Abul-Fotouh had parted from the discourse and ideology of the Muslim Brotherhood before he actually resigned. Whenever I met him and asked him why he is still a member, despite his progressive ideas, his answer was always: “I’m not the one who should leave; they [the conservatives] are the ones who must change.” Developing and “revolutionising” the Brotherhood mentality were constants in Abul-Fotouh’s mind – the only lifeline for the Islamist movement and Egypt in general.
Anyone who is familiar with how controversial and intellectual disputes are settled inside the Brotherhood knows how the 'soft' smear campaign against Abul-Fotouh and others like him (Ibrahim El-Zaafarani, Hamed El-Dafrawi, Khaled Dawoud, Haytham Abu Khalil and sometimes Essam El-Erian) over the past decade negatively impacted some of the organisation’s leaders.
While many chose to remain silent, respecting the Brotherhood’s policy of “dislocation” of dissidents, Abul-Fotouh had the courage to break the silence by discussing the shortcomings of the Brotherhood after the revolution.
Abul-Fotouh’s nomination to the presidential race posed the most serious threat to the group in decades, at least according to its leaders, not out of alarm that this would affect the cohesion of the organisational structure of the Brotherhood – especially since there was no Muslim Brotherhood presidential candidate at the time – but because this breach undermined the very project of the organisation.
The exit of Abul-Fotouh liberated not the man as such, but a whole design that had been brewing for decades and is attractive to many young Brotherhood members of the who view him as the saviour of Islamist ideology in the wake of the revolution, encouraged by his amity and charisma. Abul-Fotouh’s endeavour undermines the Brotherhood from several directions.

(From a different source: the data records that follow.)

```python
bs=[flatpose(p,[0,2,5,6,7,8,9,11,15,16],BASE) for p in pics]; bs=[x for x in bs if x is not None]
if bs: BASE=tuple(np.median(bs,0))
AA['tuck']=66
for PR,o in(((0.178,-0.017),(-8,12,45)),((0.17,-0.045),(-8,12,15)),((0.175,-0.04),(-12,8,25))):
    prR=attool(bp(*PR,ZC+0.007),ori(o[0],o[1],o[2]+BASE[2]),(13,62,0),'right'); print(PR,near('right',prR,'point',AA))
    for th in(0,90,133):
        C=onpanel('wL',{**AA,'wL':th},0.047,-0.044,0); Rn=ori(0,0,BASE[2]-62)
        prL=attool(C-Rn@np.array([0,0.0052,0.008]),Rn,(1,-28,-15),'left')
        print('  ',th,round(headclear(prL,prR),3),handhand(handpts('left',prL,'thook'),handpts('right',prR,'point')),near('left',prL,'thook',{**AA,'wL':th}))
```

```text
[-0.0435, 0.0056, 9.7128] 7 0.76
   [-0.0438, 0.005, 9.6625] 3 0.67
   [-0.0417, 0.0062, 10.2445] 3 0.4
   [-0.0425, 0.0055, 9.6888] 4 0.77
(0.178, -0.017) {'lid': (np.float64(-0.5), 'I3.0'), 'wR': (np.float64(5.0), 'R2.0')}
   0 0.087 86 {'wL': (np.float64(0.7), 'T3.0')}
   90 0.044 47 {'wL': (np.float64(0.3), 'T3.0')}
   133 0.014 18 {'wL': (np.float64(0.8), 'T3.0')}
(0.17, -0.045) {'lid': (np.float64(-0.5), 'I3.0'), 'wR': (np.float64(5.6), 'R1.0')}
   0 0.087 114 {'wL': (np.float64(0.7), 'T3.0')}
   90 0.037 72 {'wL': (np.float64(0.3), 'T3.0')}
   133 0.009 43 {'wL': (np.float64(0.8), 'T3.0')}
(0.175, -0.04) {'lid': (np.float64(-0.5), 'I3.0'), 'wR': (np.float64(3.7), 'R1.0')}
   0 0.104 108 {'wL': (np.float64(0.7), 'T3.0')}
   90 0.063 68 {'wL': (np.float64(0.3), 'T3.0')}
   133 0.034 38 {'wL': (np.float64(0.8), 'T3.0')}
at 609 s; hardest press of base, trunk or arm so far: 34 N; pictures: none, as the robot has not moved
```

First, it is based on the centrality of the Egyptian nation as an efficacious human and cultural bloc, overcoming the problem of “sectarianisation” and classification based on religion (Christian, Muslim) or gender (male, female). This contradicts the current condition of the MB enterprise which is dedicated to the notion of partisanship and ideological association, since the organisation comes before the nation. While many Brotherhood members blend the concepts of nation and Muslim Brotherhood, action and decisions confirm this distinction – often in reflexive, even spontaneous and unintentional ways.
In other words, the current leaders of the Brotherhood view the organisation as the greater “sect” that should lead the nation, not remain one of its tributaries that can follow the banner of any other project serving the interests of the nation as a whole (promoting the notion of electoral revival is a prime example of this concept).
Accordingly, any ideas or plans that contradict this leadership are cause for concern that must be confronted. The issue of the relationship between the state and the organisation is linked to that issue.
Abul-Fotouh’s background, his political positions and statements reveal three fundamental concepts. First, the central concept of “state” in his political rhetoric, whereby it is a moral entity with a cultural message and clear objectives, not just a physical entity and a source of benefits, influence and domination. Secondly, his strong belief that the individual is the principle resource of this nation, which should not be squandered. Thirdly, the revival of the concept of “nation” that is defined by geography, identity and civilisation.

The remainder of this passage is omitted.